La falta de alternativas llegó a ser tan grave que las propias trabajadoras sociales propusieron opciones extremas. Según Marta, le sugirieron “darle una patada a una casa”, es decir, ocupar una vivienda, ir a un albergue o ceder la custodia del niño a su padre”. Ninguna era aceptable para ella. “Que el sistema haga daño a mi hijo, lo acepto, pero ¿que se lo haga yo?”, se pregunta con firmeza.
Marta rechaza esas ideas de plano. Su prioridad es clara: el bienestar de su hijo. “Como le pase algo, yo me quito la vida en vivo y en directo. Ténganlo en cuenta”, advirtió una vez a la asistente social.
Agotadas todas las opciones, Marta no tuvo alternativa: alquiló un trastero en una nave industrial. Allí, junto a su hijo, pasó varios días. Después vino algo aún peor. Tuvieron que dormir en su coche, un vehículo que, según Suárez, “es enano”.
Aunque su hijo todavía no es mayor de edad, su gran tamaño hacía casi imposible descansar en un espacio tan reducido. “Él no se quejaba, pero dormía encogido, con los pies doblados”, cuenta Marta. “Y eso sin contar a los animales que también llevábamos. Era un auténtico problema”.
El dinero no tardó en acabarse y llegó lo inevitable, esa vivencia que todos hemos oído y que jamás piensas que te vaya a tocar: vivir en la calle.
“Compré una tienda de campaña y un colchón. Pasamos varias noches en La Tejita. Fue terrible, había gente merodeando todo el tiempo”, recuerda.
Pensamientos suicidas
La situación ha afectado profundamente a su hijo. Desde que se fueron de la primera vivienda, el joven ha vagado por hasta tres centros. “No tiene amigos. Si ya de por sí su condición le crea problemas a la hora de sociabilizar, imagínate como están las cosas. Los niños lo rechazan”, afirma.
Según Marta, el menor ha expresado pensamientos suicidas. La presión diaria por no tener un lugar estable se ha convertido en una carga emocional insoportable para ambos.
“¿Quién fue la eminencia que dejó los sueldos por los suelos y los precios de las viviendas en el cielo? Me gustaría conocerlo”, se queja.
Una paradoja del sistema
Hoy, su solución provisional es una vivienda vacacional en el Valle San Lorenzo, en el municipio de Arona. Sólo le queda mes y medio en ella, después, asegura, “tendremos que ir de nuevo a la calle”. Esto es de por sí una paradoja: las casas concebidas para los turistas se han convertido para algunos locales en la única salida. “Estamos aquí porque no hay otra opción. Pero no puedo quedarme para siempre en un sitio que no es para vivir”, afirma.

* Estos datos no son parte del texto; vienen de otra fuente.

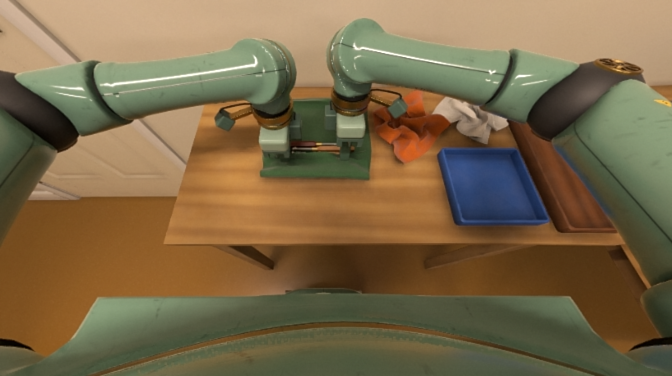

La única alternativa que baraja ahora es radical: “Estamos planteando comprar una autocaravana. Al menos nadie podrá echarnos de ahí”.

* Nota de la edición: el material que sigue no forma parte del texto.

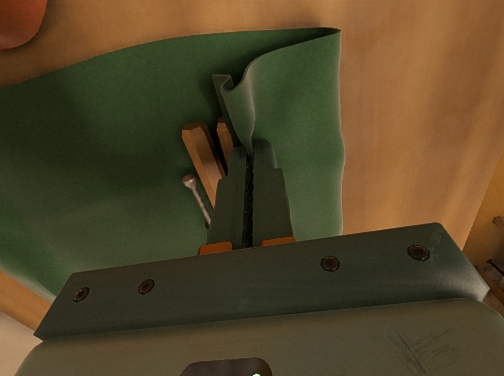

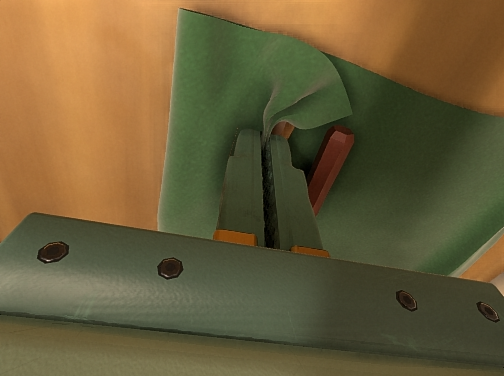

El caso de Marta y su hijo es el reflejo de un sistema que expulsa a quienes no cumplen los criterios económicos de los propietarios y que ofrece soluciones despersonalizadas y deshumanizadas a través de las instituciones. Mientras tanto, el reloj corre para esta madre y su hijo. Cada vez quedan menos opciones.